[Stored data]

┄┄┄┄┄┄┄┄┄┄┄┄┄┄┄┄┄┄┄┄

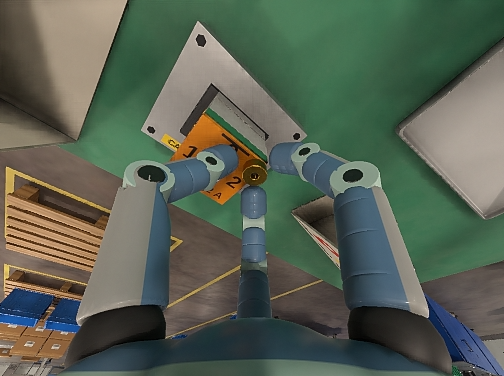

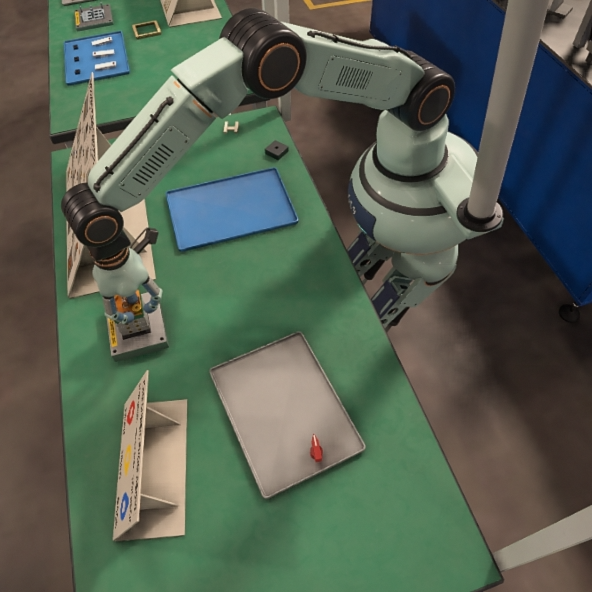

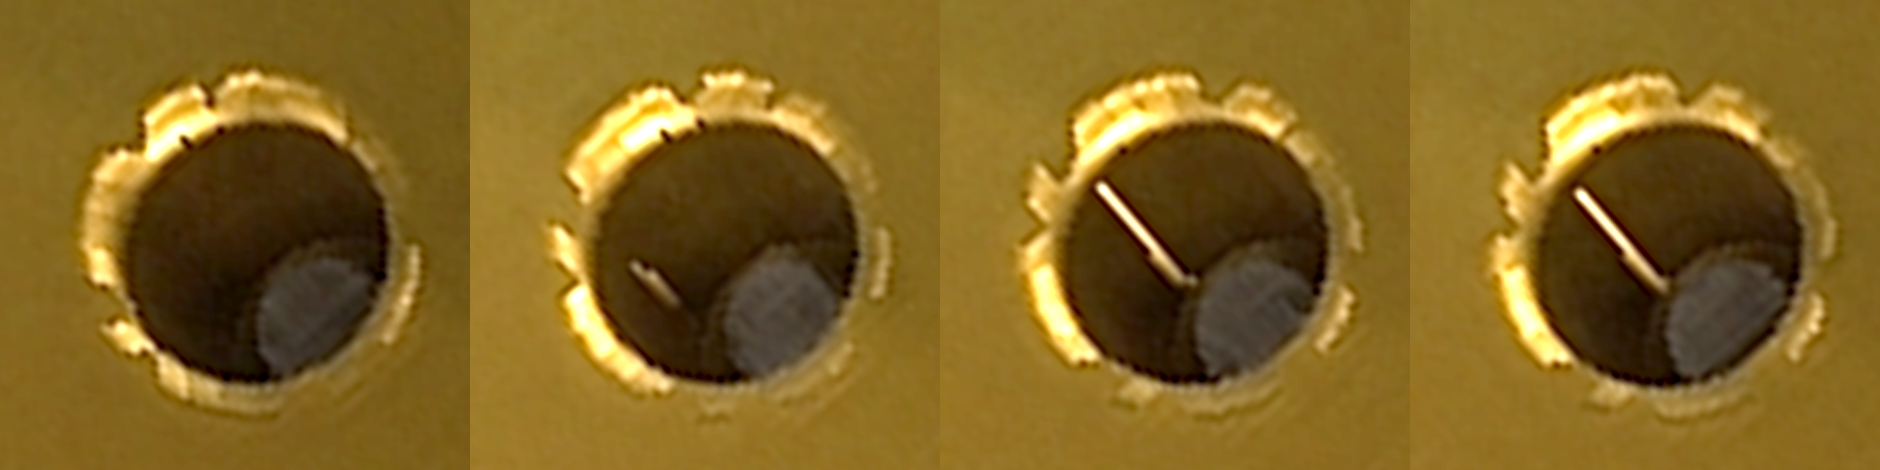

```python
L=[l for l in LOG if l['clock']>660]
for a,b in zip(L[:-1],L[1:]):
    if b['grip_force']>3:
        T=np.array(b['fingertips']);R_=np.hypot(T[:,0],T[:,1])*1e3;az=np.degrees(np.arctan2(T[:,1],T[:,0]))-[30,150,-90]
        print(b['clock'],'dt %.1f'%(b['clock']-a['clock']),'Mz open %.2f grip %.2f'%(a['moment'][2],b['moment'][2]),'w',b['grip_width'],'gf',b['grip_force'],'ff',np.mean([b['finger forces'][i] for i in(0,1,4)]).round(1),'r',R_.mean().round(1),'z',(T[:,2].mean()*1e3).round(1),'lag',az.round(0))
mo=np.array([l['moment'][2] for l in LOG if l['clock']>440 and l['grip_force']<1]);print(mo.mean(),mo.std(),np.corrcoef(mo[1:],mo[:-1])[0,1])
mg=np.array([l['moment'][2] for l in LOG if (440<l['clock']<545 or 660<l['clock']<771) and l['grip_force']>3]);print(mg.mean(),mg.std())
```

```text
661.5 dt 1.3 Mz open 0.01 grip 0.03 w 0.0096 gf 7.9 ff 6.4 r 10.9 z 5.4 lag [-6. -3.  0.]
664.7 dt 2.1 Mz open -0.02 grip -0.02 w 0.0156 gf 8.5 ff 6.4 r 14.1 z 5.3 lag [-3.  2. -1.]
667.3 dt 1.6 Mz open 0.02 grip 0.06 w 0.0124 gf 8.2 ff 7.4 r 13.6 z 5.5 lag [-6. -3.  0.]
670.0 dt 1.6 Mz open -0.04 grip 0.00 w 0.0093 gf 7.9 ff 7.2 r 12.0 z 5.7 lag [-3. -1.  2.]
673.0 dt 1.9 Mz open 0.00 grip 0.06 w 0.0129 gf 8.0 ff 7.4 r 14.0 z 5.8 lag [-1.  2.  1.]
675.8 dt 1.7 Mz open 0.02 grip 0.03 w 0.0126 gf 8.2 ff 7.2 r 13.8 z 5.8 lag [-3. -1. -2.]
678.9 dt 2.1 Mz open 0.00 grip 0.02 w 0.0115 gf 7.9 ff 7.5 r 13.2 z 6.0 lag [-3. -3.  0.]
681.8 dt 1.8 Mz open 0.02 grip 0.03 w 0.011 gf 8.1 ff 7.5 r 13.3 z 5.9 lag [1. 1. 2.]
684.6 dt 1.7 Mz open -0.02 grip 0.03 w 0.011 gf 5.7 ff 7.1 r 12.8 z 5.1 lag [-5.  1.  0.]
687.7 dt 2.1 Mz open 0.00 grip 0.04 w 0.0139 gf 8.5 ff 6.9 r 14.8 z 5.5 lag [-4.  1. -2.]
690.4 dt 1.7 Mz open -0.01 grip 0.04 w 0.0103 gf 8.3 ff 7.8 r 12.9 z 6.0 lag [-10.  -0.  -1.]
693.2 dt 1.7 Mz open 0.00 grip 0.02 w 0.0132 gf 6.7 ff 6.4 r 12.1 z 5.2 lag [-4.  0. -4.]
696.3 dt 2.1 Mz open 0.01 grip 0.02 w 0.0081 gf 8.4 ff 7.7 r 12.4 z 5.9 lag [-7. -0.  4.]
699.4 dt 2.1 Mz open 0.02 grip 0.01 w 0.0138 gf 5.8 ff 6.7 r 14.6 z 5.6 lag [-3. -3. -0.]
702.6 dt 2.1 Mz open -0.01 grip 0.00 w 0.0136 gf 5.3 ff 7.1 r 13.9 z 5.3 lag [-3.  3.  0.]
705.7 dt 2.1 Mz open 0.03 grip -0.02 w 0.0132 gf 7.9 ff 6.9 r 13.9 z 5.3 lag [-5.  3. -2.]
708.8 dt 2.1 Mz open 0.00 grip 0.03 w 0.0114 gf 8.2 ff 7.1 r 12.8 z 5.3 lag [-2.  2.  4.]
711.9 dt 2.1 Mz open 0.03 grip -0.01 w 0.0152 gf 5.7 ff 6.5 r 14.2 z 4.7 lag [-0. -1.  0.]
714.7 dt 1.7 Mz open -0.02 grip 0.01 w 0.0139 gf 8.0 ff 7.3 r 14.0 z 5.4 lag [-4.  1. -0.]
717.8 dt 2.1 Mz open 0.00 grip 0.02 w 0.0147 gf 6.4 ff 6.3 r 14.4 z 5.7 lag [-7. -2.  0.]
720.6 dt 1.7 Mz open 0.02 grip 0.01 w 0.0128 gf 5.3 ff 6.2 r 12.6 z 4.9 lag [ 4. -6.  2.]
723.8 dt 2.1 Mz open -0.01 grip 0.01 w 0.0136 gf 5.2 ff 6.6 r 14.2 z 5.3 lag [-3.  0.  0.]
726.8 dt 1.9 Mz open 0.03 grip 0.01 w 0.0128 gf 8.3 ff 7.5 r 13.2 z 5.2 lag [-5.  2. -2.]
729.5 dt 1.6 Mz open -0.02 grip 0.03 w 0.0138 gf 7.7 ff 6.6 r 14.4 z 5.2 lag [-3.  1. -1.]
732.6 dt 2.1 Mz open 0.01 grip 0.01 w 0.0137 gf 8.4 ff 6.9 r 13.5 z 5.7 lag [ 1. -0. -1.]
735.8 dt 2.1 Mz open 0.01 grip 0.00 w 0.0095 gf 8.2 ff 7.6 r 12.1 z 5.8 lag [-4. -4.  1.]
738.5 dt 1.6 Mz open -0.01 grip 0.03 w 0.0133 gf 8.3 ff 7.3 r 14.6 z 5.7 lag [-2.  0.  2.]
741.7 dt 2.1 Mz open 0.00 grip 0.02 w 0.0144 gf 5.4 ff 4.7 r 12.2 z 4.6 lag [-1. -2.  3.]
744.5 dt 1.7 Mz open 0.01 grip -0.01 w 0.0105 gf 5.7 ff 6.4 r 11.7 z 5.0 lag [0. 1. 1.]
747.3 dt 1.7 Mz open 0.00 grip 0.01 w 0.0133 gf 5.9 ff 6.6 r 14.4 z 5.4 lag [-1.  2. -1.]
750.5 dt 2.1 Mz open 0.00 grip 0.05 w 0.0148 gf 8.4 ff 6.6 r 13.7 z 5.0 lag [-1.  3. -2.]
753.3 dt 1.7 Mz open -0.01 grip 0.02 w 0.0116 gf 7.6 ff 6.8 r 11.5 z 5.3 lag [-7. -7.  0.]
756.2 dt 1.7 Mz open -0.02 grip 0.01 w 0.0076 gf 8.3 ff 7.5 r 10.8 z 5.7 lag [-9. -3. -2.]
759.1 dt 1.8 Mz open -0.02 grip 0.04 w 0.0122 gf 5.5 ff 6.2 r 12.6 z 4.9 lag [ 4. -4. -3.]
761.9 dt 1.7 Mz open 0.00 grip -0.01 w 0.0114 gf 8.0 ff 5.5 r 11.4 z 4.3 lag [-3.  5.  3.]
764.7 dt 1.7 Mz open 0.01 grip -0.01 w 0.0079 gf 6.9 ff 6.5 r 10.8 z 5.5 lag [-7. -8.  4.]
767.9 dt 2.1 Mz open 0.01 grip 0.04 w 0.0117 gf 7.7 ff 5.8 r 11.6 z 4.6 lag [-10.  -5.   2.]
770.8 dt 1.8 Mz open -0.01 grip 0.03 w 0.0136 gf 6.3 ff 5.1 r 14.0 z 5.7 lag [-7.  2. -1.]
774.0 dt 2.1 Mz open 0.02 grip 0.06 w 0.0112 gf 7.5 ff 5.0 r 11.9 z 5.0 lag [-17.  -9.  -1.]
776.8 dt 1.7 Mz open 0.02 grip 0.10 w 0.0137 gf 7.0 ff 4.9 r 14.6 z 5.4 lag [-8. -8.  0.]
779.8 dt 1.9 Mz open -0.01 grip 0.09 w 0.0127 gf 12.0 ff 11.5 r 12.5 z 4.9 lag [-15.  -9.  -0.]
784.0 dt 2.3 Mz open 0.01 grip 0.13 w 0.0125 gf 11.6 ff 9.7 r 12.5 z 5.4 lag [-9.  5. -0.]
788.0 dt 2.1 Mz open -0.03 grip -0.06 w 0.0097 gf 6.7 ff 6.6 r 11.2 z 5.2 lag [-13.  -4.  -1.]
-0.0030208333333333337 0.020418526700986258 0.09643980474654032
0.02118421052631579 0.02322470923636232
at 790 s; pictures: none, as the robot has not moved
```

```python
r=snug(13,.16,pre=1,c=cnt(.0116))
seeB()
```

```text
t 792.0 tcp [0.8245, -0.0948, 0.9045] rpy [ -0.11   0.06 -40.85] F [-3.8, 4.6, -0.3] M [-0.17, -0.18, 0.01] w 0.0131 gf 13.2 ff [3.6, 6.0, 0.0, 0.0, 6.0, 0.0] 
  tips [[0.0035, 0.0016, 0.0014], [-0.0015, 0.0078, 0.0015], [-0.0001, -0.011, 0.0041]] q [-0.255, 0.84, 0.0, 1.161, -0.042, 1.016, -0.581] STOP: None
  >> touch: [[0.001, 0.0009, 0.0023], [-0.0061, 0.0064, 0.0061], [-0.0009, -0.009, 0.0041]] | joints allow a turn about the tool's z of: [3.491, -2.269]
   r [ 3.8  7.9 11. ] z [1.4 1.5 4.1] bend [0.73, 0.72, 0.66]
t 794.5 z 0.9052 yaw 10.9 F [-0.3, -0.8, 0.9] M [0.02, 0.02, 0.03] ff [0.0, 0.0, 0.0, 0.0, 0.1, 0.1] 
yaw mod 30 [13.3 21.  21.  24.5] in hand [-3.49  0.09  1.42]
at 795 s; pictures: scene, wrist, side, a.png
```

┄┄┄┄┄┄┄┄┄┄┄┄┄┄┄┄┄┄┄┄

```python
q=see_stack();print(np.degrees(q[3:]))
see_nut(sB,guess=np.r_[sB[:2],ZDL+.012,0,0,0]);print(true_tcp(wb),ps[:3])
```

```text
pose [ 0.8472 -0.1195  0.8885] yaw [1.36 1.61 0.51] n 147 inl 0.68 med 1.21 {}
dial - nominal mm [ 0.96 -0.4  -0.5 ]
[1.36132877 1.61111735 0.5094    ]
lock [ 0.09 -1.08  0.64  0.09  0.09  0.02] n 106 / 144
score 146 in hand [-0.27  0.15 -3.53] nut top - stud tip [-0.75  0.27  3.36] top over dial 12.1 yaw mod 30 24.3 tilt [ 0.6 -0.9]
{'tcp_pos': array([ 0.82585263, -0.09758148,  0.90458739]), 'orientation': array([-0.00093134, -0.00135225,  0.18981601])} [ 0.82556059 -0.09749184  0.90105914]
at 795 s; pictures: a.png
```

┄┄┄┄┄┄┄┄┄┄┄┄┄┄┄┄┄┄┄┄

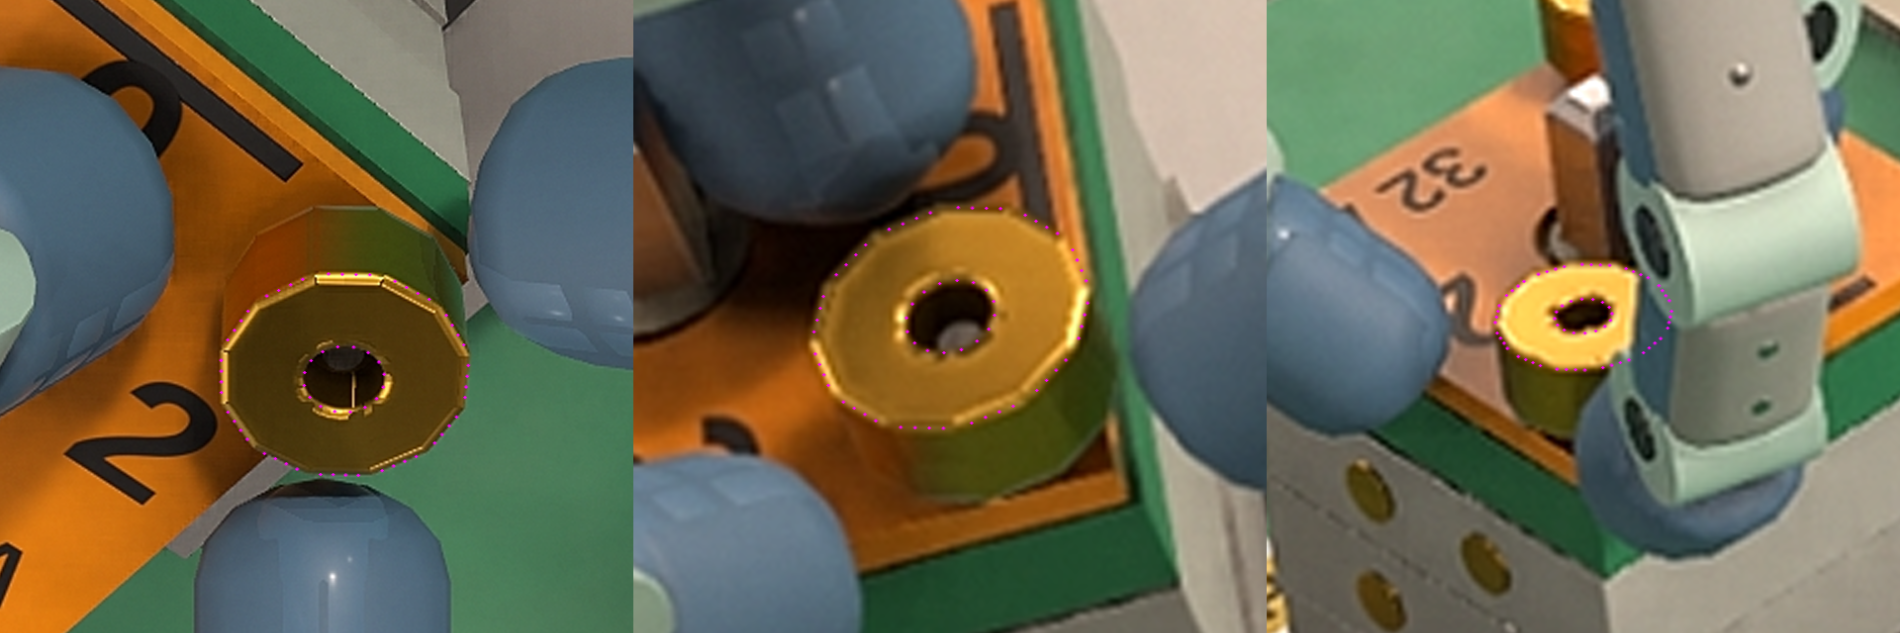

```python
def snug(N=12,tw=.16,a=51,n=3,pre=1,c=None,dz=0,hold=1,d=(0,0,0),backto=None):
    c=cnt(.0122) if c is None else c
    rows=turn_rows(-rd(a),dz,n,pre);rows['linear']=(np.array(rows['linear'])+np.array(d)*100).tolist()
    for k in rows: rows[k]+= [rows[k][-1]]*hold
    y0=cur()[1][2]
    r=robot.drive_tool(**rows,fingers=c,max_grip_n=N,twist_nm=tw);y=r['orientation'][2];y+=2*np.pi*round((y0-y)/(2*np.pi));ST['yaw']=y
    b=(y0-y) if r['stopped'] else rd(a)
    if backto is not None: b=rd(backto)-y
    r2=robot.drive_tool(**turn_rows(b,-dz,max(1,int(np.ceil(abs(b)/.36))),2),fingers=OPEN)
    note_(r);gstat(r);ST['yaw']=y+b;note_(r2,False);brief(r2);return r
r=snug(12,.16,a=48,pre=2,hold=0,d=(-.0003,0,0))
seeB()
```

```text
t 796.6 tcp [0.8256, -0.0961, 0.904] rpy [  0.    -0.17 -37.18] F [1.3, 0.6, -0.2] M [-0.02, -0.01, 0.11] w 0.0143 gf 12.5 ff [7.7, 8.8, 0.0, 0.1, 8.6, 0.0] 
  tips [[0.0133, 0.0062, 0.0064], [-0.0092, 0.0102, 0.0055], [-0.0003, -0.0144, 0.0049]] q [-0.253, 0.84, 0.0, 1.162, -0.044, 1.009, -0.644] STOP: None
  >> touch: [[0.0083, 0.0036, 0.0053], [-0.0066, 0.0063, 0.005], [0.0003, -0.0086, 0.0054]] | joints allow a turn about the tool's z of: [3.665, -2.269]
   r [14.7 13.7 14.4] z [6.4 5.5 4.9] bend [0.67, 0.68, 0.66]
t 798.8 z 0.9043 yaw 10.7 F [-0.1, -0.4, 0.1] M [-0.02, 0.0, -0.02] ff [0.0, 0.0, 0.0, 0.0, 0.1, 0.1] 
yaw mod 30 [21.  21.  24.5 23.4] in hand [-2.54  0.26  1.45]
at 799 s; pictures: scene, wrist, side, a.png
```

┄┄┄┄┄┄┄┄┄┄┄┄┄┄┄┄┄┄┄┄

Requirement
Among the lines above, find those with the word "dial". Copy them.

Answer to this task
dial - nominal mm [ 0.96 -0.4  -0.5 ]
score 146 in hand [-0.27  0.15 -3.53] nut top - stud tip [-0.75  0.27  3.36] top over dial 12.1 yaw mod 30 24.3 tilt [ 0.6 -0.9]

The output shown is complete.